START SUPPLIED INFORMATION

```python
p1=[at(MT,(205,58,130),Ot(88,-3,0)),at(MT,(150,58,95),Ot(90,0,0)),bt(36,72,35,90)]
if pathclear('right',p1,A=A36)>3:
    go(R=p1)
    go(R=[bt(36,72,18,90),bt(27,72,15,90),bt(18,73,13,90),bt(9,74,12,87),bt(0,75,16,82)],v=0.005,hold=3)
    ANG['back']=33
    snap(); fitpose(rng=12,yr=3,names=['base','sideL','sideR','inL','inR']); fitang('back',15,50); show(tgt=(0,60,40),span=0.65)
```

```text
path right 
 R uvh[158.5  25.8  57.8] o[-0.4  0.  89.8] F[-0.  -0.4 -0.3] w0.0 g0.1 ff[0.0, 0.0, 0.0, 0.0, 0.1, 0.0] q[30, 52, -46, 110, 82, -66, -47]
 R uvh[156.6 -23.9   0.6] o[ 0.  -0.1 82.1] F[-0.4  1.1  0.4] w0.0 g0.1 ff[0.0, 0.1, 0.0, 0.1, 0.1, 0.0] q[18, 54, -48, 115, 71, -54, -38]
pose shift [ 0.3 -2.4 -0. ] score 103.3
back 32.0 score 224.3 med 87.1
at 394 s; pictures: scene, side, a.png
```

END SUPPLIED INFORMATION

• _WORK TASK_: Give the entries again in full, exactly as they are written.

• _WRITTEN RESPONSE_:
```python
p1=[at(MT,(205,58,130),Ot(88,-3,0)),at(MT,(150,58,95),Ot(90,0,0)),bt(36,72,35,90)]
if pathclear('right',p1,A=A36)>3:
    go(R=p1)
    go(R=[bt(36,72,18,90),bt(27,72,15,90),bt(18,73,13,90),bt(9,74,12,87),bt(0,75,16,82)],v=0.005,hold=3)
    ANG['back']=33
    snap(); fitpose(rng=12,yr=3,names=['base','sideL','sideR','inL','inR']); fitang('back',15,50); show(tgt=(0,60,40),span=0.65)
```

```text
path right 
 R uvh[158.5  25.8  57.8] o[-0.4  0.  89.8] F[-0.  -0.4 -0.3] w0.0 g0.1 ff[0.0, 0.0, 0.0, 0.0, 0.1, 0.0] q[30, 52, -46, 110, 82, -66, -47]
 R uvh[156.6 -23.9   0.6] o[ 0.  -0.1 82.1] F[-0.4  1.1  0.4] w0.0 g0.1 ff[0.0, 0.1, 0.0, 0.1, 0.1, 0.0] q[18, 54, -48, 115, 71, -54, -38]
pose shift [ 0.3 -2.4 -0. ] score 103.3
back 32.0 score 224.3 med 87.1
at 394 s; pictures: scene, side, a.png
```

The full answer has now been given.